Ahora bien, el Señor no ejerce su soberanía de modo despótico e indiferente. El es Señor, pero a la vez, es el pastor que da la vida por sus ovejas, es el amigo que da la vida por sus amigos; es la revelación del Padre. Él no ha venido a ser servido sino a servir y a dar su vida en rescate por nosotros. Nosotros somos las ovejas de su rebaño. “Sic nos amantem, quis non redamaret?


Sugerencias pastorales

1. Aprender a perdonar, perdonando. El Papa Juan Pablo II nos dice: “En realidad, el perdón es ante todo una decisión personal, una opción del corazón que va contra el instinto espontáneo de devolver mal por mal. Dicha opción tiene su punto de referencia en el amor de Dios, que nos acoge a pesar de nuestro pecado y, como modelo supremo, el perdón de Cristo, el cual invocó desde la cruz: « Padre, perdónales, porque no saben lo que hacen »” (Lc 23, 34). (Mensaje mundial de la paz 1 de enero de 2002)

Se trata pues de una decisión personal que debemos cultivar en nuestra vida doméstica primeramente. En efecto, en el ámbito restringido de la familia, donde los contactos humanos son más frecuentes y más intensos, es donde especialmente debemos perdonar las ofensas recibidas. Que no se ponga el sol sobre un hogar cristiano, sin que una palabra de perdón venga a suavizar y a borrar los malentendidos y los malos momentos de alguno de los miembros. Perdón entre los esposos. Perdón entre padres e hijos. Perdón entre hermanos. ¡Qué hermoso y qué bello es vivir los hermanos en la unidad!, recita el salmo 133. Esto exige dos actitudes: saber pedir perdón cuando se ofende a alguien, especialmente a alguien querido; y saber ofrecer perdón, sin humillar, a quien se arrepiente y lo solicita. El cristiano que no es capaz de esta doble actitud, aún no llega al pleno conocimiento de Cristo y de su propia vocación.

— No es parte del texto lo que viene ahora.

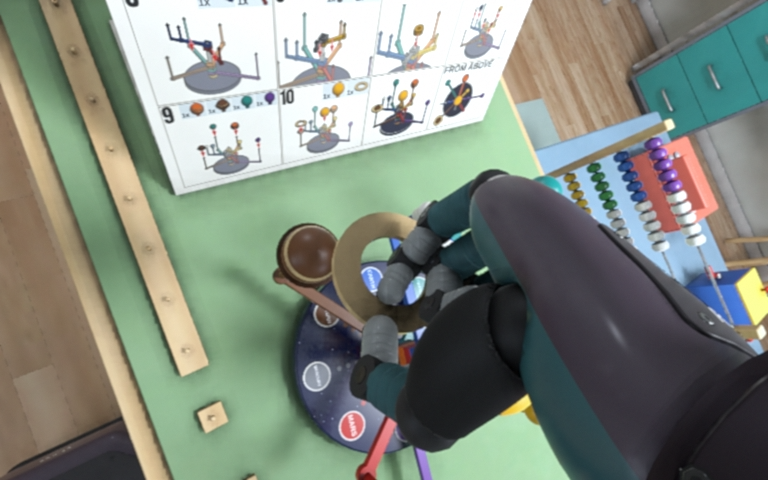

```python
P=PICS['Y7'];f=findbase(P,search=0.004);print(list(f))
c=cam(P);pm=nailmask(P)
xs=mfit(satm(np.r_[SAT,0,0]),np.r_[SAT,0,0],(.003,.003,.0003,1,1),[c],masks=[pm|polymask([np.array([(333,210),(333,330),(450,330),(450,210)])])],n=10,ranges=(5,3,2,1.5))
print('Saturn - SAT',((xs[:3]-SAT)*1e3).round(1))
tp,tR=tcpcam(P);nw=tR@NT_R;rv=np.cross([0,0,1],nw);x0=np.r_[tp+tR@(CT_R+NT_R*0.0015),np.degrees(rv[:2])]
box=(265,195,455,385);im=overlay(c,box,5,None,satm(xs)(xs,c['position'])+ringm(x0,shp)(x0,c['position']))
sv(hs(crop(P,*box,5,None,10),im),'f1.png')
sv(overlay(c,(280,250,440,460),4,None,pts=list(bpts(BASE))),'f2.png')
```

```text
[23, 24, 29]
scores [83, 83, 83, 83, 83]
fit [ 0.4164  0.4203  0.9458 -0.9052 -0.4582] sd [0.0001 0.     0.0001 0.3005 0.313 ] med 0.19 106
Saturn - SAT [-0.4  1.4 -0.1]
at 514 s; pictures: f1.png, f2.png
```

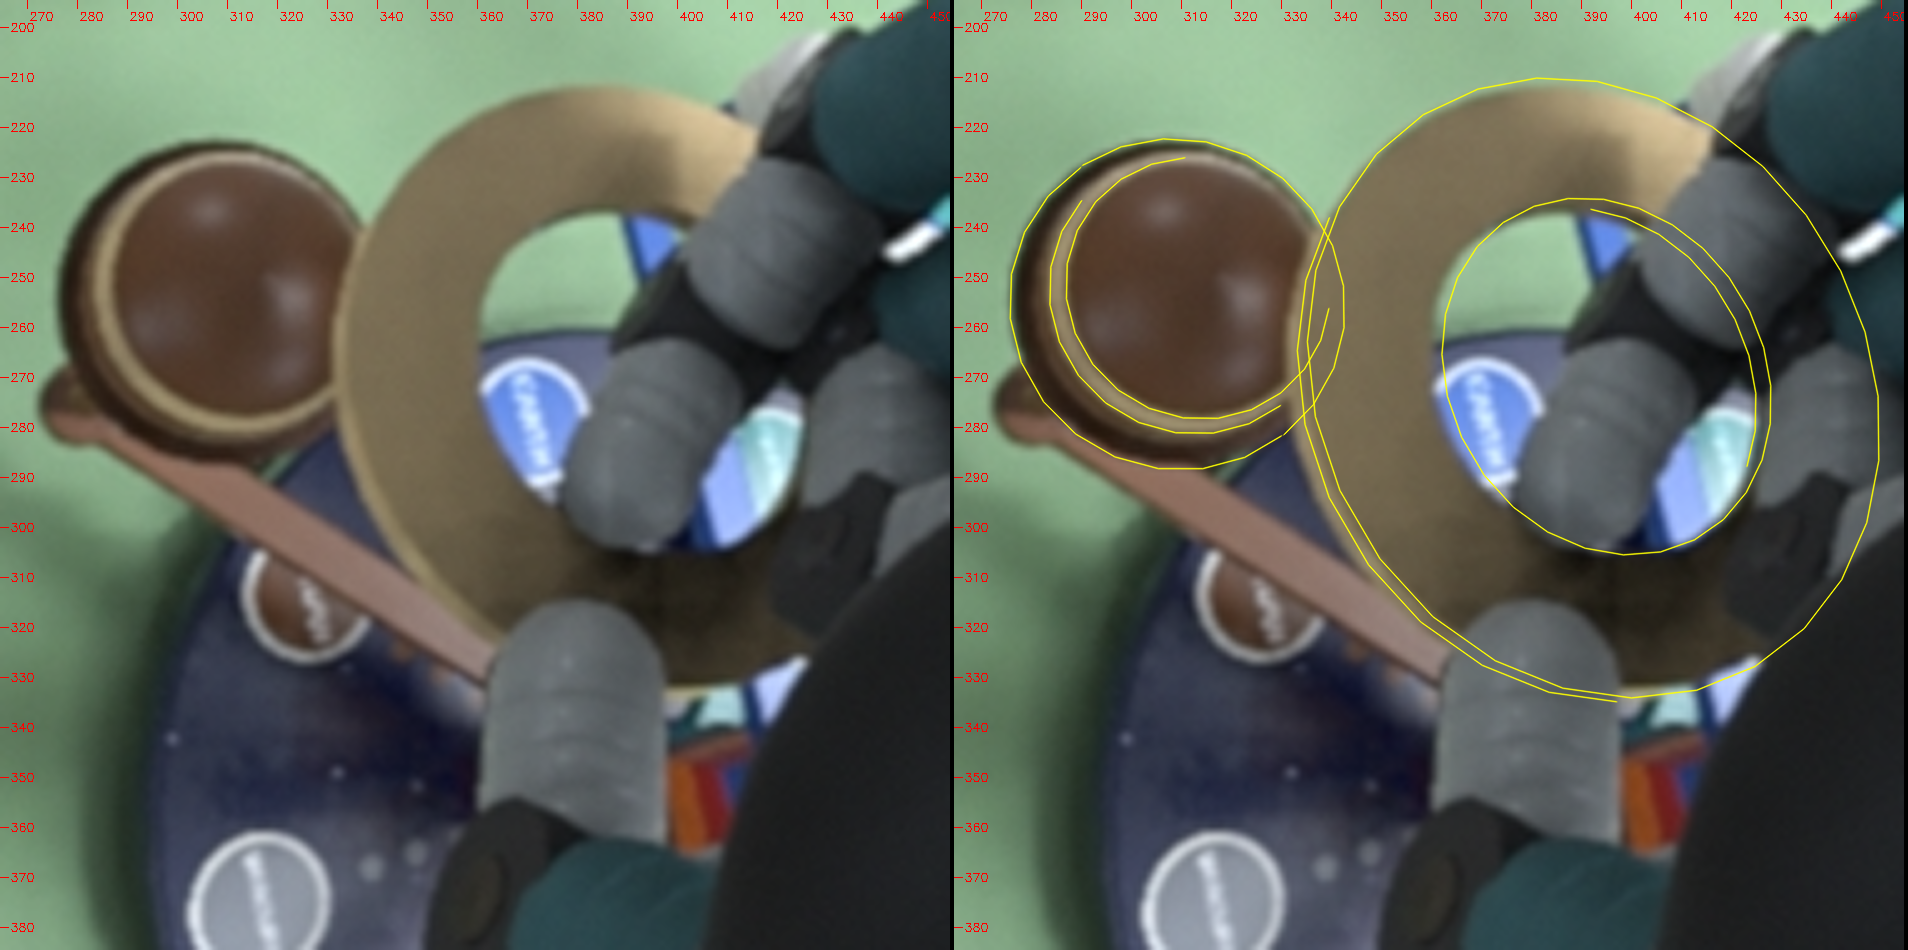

El perdón puede y debe aplicarse también en el ámbito social y profesional. Debe aplicarse en las relaciones sociales, en los grupos de amigos y en el círculo familiar ampliado. ¡Cuántas penas se podrían evitar si el perdón fuera un hábito en nuestro comportamiento! El perdón tiene también unas razones humanas: cuando uno comete el mal, desea que los otros sean indulgentes con él. Todo ser humano abriga en sí la esperanza de poder reemprender un camino de vida y no quedar para siempre prisionero de sus propios errores y de sus propias culpas. Sueña con poder levantar de nuevo la mirada hacia el futuro, para descubrir aún una perspectiva de confianza y compromiso. (Cf. Juan Pablo II, Mensaje por la paz 2002)

Quienes mejor nos hablan del perdón son los mártires. Ellos sufren a manos de sus verdugos, sin embargo, no permiten que la más mínima apariencia de rencor se anide en su alma. Así, san Esteban pide a Dios que perdone el pecado de aquellos que lo están apedreando. Miles de sacerdotes internados en Dachau, en Viet-Nam, en Tirana, en Lituania etc... dieron sus vida por la conversión de sus verdugos. Esto es vida cristiana. El perdón en el mártir autentifica su amor.